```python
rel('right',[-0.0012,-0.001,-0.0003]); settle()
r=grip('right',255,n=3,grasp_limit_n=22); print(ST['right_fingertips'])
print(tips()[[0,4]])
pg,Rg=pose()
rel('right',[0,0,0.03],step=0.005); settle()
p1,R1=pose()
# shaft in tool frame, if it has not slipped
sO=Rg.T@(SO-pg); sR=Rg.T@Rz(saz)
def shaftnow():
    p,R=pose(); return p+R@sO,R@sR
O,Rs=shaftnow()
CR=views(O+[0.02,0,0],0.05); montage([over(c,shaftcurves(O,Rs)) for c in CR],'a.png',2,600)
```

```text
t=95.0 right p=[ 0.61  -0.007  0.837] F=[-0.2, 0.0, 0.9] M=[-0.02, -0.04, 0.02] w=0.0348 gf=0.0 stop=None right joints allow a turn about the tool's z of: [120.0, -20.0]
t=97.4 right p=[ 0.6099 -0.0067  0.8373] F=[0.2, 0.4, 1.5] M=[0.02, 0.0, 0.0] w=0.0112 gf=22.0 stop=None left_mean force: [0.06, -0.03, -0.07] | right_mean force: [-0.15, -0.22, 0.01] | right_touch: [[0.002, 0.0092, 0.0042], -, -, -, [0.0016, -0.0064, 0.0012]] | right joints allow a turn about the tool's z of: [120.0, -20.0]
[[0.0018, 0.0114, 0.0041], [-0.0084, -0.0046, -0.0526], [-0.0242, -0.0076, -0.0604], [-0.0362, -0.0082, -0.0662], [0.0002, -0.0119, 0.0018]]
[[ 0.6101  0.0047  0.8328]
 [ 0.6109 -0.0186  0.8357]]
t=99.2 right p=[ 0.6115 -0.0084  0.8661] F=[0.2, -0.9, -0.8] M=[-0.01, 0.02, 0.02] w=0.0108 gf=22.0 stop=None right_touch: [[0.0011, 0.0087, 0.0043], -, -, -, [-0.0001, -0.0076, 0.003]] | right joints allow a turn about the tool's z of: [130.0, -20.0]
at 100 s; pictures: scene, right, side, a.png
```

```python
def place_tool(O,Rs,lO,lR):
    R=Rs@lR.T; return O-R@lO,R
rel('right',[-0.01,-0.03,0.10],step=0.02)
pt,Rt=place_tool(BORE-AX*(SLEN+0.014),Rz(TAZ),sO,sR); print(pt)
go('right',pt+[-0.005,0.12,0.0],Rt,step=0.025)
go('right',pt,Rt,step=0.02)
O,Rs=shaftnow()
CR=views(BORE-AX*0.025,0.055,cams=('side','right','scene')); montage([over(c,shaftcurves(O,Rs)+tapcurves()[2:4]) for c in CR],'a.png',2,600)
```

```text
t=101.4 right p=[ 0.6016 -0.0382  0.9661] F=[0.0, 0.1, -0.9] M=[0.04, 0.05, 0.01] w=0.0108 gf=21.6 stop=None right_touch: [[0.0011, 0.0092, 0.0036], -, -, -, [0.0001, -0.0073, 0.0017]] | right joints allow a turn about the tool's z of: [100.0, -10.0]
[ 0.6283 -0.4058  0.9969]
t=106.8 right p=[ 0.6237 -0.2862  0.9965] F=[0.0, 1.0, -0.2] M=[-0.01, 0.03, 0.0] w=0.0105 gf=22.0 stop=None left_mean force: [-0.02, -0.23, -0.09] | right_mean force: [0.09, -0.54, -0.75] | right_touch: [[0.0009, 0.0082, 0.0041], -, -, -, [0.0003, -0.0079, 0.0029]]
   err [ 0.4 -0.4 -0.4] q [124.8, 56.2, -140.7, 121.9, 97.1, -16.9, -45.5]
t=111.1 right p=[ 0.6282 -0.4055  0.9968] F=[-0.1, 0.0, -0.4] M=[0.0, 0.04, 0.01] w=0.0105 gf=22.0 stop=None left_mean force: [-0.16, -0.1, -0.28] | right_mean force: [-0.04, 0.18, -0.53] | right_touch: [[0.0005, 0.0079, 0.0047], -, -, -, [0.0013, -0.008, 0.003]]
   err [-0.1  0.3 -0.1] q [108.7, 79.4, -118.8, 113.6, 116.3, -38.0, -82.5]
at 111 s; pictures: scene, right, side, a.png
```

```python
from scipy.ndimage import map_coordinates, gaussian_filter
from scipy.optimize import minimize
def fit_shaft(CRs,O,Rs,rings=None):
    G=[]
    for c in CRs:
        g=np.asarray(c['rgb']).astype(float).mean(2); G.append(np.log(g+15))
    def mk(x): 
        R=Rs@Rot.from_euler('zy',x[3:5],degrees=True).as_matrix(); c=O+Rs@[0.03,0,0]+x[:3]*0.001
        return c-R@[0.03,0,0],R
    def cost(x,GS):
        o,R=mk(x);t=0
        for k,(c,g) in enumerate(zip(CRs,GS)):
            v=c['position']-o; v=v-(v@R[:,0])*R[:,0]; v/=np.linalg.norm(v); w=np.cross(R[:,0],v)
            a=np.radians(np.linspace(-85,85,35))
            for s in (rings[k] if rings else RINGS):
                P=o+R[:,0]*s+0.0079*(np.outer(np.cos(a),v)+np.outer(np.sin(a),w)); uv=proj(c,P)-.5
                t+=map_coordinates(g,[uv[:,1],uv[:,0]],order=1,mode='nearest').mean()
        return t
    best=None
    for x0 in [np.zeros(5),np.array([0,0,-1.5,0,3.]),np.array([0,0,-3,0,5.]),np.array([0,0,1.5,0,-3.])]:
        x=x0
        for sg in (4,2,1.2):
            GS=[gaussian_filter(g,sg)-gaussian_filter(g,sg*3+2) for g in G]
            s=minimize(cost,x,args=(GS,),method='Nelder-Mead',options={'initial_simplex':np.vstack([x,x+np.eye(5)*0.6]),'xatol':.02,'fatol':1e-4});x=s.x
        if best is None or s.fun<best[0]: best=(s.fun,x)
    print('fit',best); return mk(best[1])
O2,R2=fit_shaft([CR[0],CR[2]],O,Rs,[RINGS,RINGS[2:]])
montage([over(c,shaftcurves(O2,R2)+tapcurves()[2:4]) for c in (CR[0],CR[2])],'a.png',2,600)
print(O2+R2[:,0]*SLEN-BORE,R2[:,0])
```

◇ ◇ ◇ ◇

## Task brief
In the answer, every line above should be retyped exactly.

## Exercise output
```python
rel('right',[-0.0012,-0.001,-0.0003]); settle()
r=grip('right',255,n=3,grasp_limit_n=22); print(ST['right_fingertips'])
print(tips()[[0,4]])
pg,Rg=pose()
rel('right',[0,0,0.03],step=0.005); settle()
p1,R1=pose()
# shaft in tool frame, if it has not slipped
sO=Rg.T@(SO-pg); sR=Rg.T@Rz(saz)
def shaftnow():
    p,R=pose(); return p+R@sO,R@sR
O,Rs=shaftnow()
CR=views(O+[0.02,0,0],0.05); montage([over(c,shaftcurves(O,Rs)) for c in CR],'a.png',2,600)
```

```text
t=95.0 right p=[ 0.61  -0.007  0.837] F=[-0.2, 0.0, 0.9] M=[-0.02, -0.04, 0.02] w=0.0348 gf=0.0 stop=None right joints allow a turn about the tool's z of: [120.0, -20.0]
t=97.4 right p=[ 0.6099 -0.0067  0.8373] F=[0.2, 0.4, 1.5] M=[0.02, 0.0, 0.0] w=0.0112 gf=22.0 stop=None left_mean force: [0.06, -0.03, -0.07] | right_mean force: [-0.15, -0.22, 0.01] | right_touch: [[0.002, 0.0092, 0.0042], -, -, -, [0.0016, -0.0064, 0.0012]] | right joints allow a turn about the tool's z of: [120.0, -20.0]
[[0.0018, 0.0114, 0.0041], [-0.0084, -0.0046, -0.0526], [-0.0242, -0.0076, -0.0604], [-0.0362, -0.0082, -0.0662], [0.0002, -0.0119, 0.0018]]
[[ 0.6101  0.0047  0.8328]
 [ 0.6109 -0.0186  0.8357]]
t=99.2 right p=[ 0.6115 -0.0084  0.8661] F=[0.2, -0.9, -0.8] M=[-0.01, 0.02, 0.02] w=0.0108 gf=22.0 stop=None right_touch: [[0.0011, 0.0087, 0.0043], -, -, -, [-0.0001, -0.0076, 0.003]] | right joints allow a turn about the tool's z of: [130.0, -20.0]
at 100 s; pictures: scene, right, side, a.png
```

```python
def place_tool(O,Rs,lO,lR):
    R=Rs@lR.T; return O-R@lO,R
rel('right',[-0.01,-0.03,0.10],step=0.02)
pt,Rt=place_tool(BORE-AX*(SLEN+0.014),Rz(TAZ),sO,sR); print(pt)
go('right',pt+[-0.005,0.12,0.0],Rt,step=0.025)
go('right',pt,Rt,step=0.02)
O,Rs=shaftnow()
CR=views(BORE-AX*0.025,0.055,cams=('side','right','scene')); montage([over(c,shaftcurves(O,Rs)+tapcurves()[2:4]) for c in CR],'a.png',2,600)
```

```text
t=101.4 right p=[ 0.6016 -0.0382  0.9661] F=[0.0, 0.1, -0.9] M=[0.04, 0.05, 0.01] w=0.0108 gf=21.6 stop=None right_touch: [[0.0011, 0.0092, 0.0036], -, -, -, [0.0001, -0.0073, 0.0017]] | right joints allow a turn about the tool's z of: [100.0, -10.0]
[ 0.6283 -0.4058  0.9969]
t=106.8 right p=[ 0.6237 -0.2862  0.9965] F=[0.0, 1.0, -0.2] M=[-0.01, 0.03, 0.0] w=0.0105 gf=22.0 stop=None left_mean force: [-0.02, -0.23, -0.09] | right_mean force: [0.09, -0.54, -0.75] | right_touch: [[0.0009, 0.0082, 0.0041], -, -, -, [0.0003, -0.0079, 0.0029]]
   err [ 0.4 -0.4 -0.4] q [124.8, 56.2, -140.7, 121.9, 97.1, -16.9, -45.5]
t=111.1 right p=[ 0.6282 -0.4055  0.9968] F=[-0.1, 0.0, -0.4] M=[0.0, 0.04, 0.01] w=0.0105 gf=22.0 stop=None left_mean force: [-0.16, -0.1, -0.28] | right_mean force: [-0.04, 0.18, -0.53] | right_touch: [[0.0005, 0.0079, 0.0047], -, -, -, [0.0013, -0.008, 0.003]]
   err [-0.1  0.3 -0.1] q [108.7, 79.4, -118.8, 113.6, 116.3, -38.0, -82.5]
at 111 s; pictures: scene, right, side, a.png
```

```python
from scipy.ndimage import map_coordinates, gaussian_filter
from scipy.optimize import minimize
def fit_shaft(CRs,O,Rs,rings=None):
    G=[]
    for c in CRs:
        g=np.asarray(c['rgb']).astype(float).mean(2); G.append(np.log(g+15))
    def mk(x): 
        R=Rs@Rot.from_euler('zy',x[3:5],degrees=True).as_matrix(); c=O+Rs@[0.03,0,0]+x[:3]*0.001
        return c-R@[0.03,0,0],R
    def cost(x,GS):
        o,R=mk(x);t=0
        for k,(c,g) in enumerate(zip(CRs,GS)):
            v=c['position']-o; v=v-(v@R[:,0])*R[:,0]; v/=np.linalg.norm(v); w=np.cross(R[:,0],v)
            a=np.radians(np.linspace(-85,85,35))
            for s in (rings[k] if rings else RINGS):
                P=o+R[:,0]*s+0.0079*(np.outer(np.cos(a),v)+np.outer(np.sin(a),w)); uv=proj(c,P)-.5
                t+=map_coordinates(g,[uv[:,1],uv[:,0]],order=1,mode='nearest').mean()
        return t
    best=None
    for x0 in [np.zeros(5),np.array([0,0,-1.5,0,3.]),np.array([0,0,-3,0,5.]),np.array([0,0,1.5,0,-3.])]:
        x=x0
        for sg in (4,2,1.2):
            GS=[gaussian_filter(g,sg)-gaussian_filter(g,sg*3+2) for g in G]
            s=minimize(cost,x,args=(GS,),method='Nelder-Mead',options={'initial_simplex':np.vstack([x,x+np.eye(5)*0.6]),'xatol':.02,'fatol':1e-4});x=s.x
        if best is None or s.fun<best[0]: best=(s.fun,x)
    print('fit',best); return mk(best[1])
O2,R2=fit_shaft([CR[0],CR[2]],O,Rs,[RINGS,RINGS[2:]])
montage([over(c,shaftcurves(O2,R2)+tapcurves()[2:4]) for c in (CR[0],CR[2])],'a.png',2,600)
print(O2+R2[:,0]*SLEN-BORE,R2[:,0])
```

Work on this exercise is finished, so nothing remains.